Me resistía a creerlo, ¿eh? Que me daba mucha rabia
pensar que tenía que renunciar a llevar la razón y cambiar de actitud respecto
a cosas básicas como la justicia. Por ejemplo: si me habían ofendido, el
ofensor debía pagar con la horca; si me habían criticado, el criticón debía ser
conocido públicamente por sus miserias; si me habían rechazado, el rechazador
debía conocer la vejación más absoluta, la infelicidad más negra y el rechazo
más firme por parte del mundo entero (y a ser posible, que salga en los
periódicos para inri total).
La mala noticia es que resulta que no funciona así. Me
dio muchísima rabia descubrirlo, porque ¿quién renuncia voluntariamente y por
gusto a ver crucificados a tu ex amiga, tu jefe o a Rajoy-Rubalcaba-Arturmás?

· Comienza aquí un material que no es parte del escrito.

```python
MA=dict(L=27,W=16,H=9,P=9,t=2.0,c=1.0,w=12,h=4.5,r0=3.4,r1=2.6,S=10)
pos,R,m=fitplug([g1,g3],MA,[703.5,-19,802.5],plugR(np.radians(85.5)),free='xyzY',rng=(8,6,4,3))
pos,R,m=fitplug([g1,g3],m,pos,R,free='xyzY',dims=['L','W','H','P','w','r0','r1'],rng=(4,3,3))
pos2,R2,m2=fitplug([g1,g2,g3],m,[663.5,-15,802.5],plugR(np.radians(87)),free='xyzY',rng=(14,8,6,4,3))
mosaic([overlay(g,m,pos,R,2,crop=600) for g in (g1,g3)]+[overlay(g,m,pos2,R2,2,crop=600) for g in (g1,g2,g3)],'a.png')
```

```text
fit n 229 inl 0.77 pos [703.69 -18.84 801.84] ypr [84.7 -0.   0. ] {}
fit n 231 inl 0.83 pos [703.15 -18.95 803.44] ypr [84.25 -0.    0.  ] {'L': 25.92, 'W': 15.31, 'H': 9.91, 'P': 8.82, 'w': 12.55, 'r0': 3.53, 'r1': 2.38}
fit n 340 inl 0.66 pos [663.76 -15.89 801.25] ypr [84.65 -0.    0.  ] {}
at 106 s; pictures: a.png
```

Pero tuve que renunciar al escarnio público del enemigo porque no
funciona así nunca. Que lo sepas. (Hombre, el consuelillo en esto
es que sabes que, según el refrán, antes o después, el enemigo se enterará
de lo que vale un peine, pero eso ya es justicia de orden tipo cósmico en la
que ni entras ni sales, y no te corresponde a ti ponerle fecha de entrega J).
La buena noticia es que, a partir del momento en que
asumes que no son asunto tuyo los asuntos de otros, por deducción matemática (y
mira que me dan miedo las matemáticas) llegas a la conclusión de que los
asuntos tuyos no son asunto de otros. Así que, tan ricamente. Te quitas
el peso del mundo de los hombros (ya sabes que el mundo giraba antes de que tú
te hicieras cargo de él; porque lo sabías, ¿verdad?) y de un
tirón bajas cien kilos de peso.
Y entonces pasas a ocuparte de tus asuntos,
exclusivamente. Es decir, te entregas en cuerpo y alma a la tarea de irte a
Sevilla siguiendo unos pasos facilísimos:
1. ¿Por dónde se va a Hispalis?
2. ¿Cojo el tren, el coche o el avión?
3. Me voy pa Sevilla, reina y mora.
Es importante que sepas que no es importante (J) si te desvías una, cinco o mil veces; eso lo
único que hace es retrasar tu llegada a Sevilla. Pero si sigues en la dirección
correcta desde donde estés en ese momento, como me llamo Rosa que llegas a
destino.
Todo es cuestión de actitud; en serio; y es posible e
incluso fácil cambiarla: en cuanto renuncies al inmenso placer de querer
dirigir el mundo estás con la proa dirigida al sur. Hay que aprender a delegar,
que lo dicen todos los empresarios listos. Deja que otro dirija el mundo y
cargue con él entero, y ocúpate de dirigirte tu vida, no vaya a ser que te
dirija ella a ti (este es un peligro real).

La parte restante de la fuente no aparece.